Oklahoma Bank Settles DOJ Redlining Allegations: Understanding the Implications for Financial Institutions

In a recent legal update, the United States Department of Justice (DOJ) and an unidentified bank in Oklahoma have entered a consent agreement to settle allegations surrounding the practice of redlining. It was announced on August 28, that the resolution involves significant claims of redlining performed by the Oklahoma-based bank. Read more…

The term ‘redlining’ typically refers to a discriminatory practice by which banks, insurance companies, and other institutions refuse or limit loans, mortgages, insurance or other products, strictly based on the geographic area. Ostensibly, these areas are often associated with a higher-than-average number of racial minorities, thus leading to an unfair financial disadvantage for residents in these redlined zones.

According to the complaint, the defendant bank allegedly engaged in redlining behavior by refraining from providing home loans along with other mortgage-related services. Additionally, the bank exhibited supposedly prejudiced conduct, discouraging individuals situated in or seeking credit within predominantly Black and Hispanic neighborhoods in Tulsa from pursuing mortgage opportunities.

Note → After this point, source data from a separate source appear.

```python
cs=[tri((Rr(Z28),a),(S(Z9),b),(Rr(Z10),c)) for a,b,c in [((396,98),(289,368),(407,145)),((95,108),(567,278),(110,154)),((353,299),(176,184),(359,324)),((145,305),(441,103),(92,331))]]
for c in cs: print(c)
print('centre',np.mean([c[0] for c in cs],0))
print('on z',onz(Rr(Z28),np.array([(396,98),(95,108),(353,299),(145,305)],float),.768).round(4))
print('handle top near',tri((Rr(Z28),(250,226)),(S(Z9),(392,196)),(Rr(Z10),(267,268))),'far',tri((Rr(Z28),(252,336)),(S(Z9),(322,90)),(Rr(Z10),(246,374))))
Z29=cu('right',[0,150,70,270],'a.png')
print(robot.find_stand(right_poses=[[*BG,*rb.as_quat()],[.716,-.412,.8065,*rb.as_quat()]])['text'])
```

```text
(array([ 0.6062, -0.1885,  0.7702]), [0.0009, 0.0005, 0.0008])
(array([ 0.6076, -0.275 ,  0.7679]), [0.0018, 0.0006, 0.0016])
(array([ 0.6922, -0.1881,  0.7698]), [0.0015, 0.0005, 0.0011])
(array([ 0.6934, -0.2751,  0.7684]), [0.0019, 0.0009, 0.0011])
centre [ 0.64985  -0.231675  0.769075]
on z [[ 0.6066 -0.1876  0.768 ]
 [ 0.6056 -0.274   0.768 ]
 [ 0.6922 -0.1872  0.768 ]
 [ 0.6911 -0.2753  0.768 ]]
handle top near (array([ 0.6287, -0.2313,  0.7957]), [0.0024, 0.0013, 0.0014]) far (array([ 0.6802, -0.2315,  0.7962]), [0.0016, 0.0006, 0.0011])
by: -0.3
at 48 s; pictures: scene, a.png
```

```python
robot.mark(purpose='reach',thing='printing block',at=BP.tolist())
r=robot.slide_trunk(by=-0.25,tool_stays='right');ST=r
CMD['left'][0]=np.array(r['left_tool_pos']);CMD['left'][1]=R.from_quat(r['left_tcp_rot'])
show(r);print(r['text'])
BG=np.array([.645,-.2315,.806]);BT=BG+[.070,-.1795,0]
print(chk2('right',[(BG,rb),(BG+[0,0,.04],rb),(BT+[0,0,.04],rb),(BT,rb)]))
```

Laws surrounding redlining practices in the United States are clear, with any actions or policies leading to discrimination based on race or ethnicity projected as a violation of the Fair Housing Act of 1968. This act, in essence, prohibits any refusal to sell or rent a dwelling to any person due to their race, color, religion, sex, or national origin.

You may find detailed information on the Fair Housing Act at the U.S. Department of Justice’s website.

More developments related to this settlement are anticipated in the coming days. Legal professionals especially within the banking sector should closely follow the developments surrounding this case for any lessons or implications that might influence future practices.